После чая возвращаемся домой. Горячий душ — восхитительно! Выхожу из душа, а Райеда нет. Неприятный сюрприз! Чувствую себя воздушным шариком, из которого выкачали воздух. Насколько сильно было напряжение, начинаешь ощущать, только когда оно схлынет.
На улице опять шарахнуло. Немного спустя возвращается Райед. Один из бойцов был ранен, похоже, пуля попала в руку. Он описывает такую сцену: парнишка лет восьми спокойно шагает по опасной стороне улицы, а вокруг идет чудовищная пальба со всех сторон.
Такова солдатская жизнь: спать, есть, чистить оружие, стоять на часах и время от времени сражаться. Бездна терпения и скуки ради нескольких ярких часов, которые могут закончиться ранением, а могут — и смертью.
Молодой, незнакомый мне парень возвращается за боеприпасами. Он выкладывает из холщовой сумки патроны и, стоя на ковре на коленях, наполняет магазин. Черная шапка, небольшие усики, поверх ветровки — «лифчик» с патронами.

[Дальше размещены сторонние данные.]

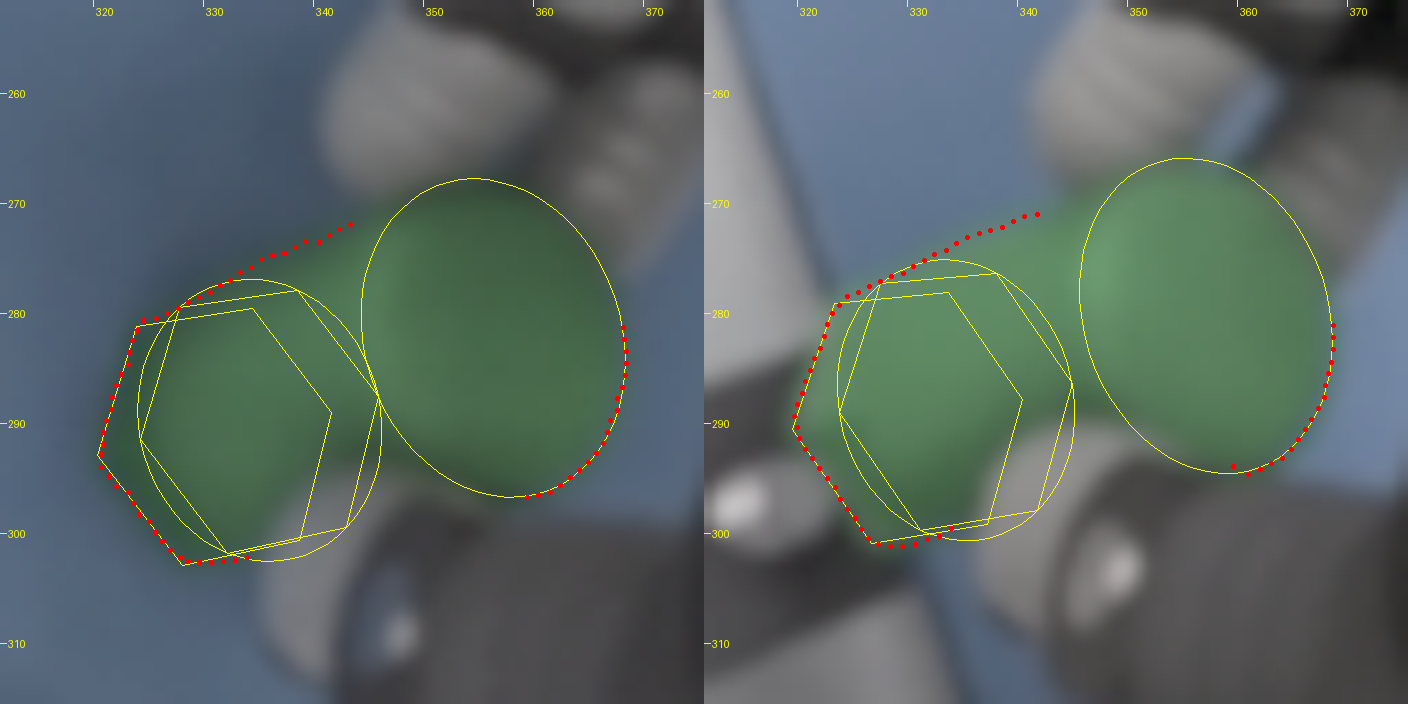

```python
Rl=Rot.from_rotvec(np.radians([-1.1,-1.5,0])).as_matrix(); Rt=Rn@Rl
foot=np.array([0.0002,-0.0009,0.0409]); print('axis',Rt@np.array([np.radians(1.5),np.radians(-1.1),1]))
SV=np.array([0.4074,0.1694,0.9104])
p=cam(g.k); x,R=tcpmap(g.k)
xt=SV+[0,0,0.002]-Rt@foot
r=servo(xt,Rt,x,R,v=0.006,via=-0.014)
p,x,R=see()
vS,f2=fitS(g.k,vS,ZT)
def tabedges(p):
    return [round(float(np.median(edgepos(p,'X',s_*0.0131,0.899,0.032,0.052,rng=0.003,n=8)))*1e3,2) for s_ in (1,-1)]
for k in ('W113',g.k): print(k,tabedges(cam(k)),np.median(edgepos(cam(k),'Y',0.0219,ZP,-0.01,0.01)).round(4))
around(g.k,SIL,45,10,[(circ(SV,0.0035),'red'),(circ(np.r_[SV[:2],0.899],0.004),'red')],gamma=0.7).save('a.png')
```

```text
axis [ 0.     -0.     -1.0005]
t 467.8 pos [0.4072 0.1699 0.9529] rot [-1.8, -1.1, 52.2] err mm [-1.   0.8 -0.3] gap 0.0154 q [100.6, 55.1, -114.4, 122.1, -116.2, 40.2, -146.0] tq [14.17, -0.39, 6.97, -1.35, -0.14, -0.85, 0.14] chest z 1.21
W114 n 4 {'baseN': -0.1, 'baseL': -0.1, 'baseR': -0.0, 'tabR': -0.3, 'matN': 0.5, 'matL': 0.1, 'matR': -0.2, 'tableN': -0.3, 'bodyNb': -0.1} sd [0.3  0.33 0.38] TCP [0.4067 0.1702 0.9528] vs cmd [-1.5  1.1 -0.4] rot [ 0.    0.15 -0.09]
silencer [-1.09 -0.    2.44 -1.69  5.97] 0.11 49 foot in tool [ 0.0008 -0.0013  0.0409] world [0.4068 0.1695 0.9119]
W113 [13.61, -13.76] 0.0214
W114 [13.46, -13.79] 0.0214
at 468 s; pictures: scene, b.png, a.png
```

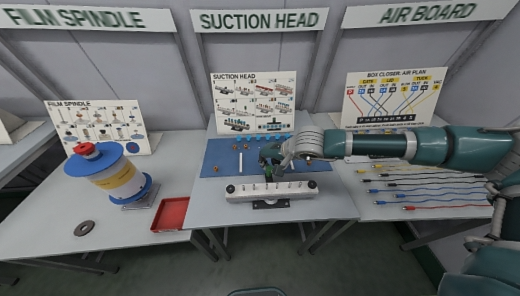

Вернулись домой к трем часам дня, то есть вся заварушка длилась часа четыре. Около половины пятого Имад наконец приносит sfi has и йогурт. Ибн-Педро здесь. Ахмад и остальные ребята тоже. Все едят с большим аппетитом. Раздается мощный взрыв — где-то совсем рядом. Хасан выясняет по телефону: чтобы выкурить снайпера, один из парней долбанул по нему из РПГ.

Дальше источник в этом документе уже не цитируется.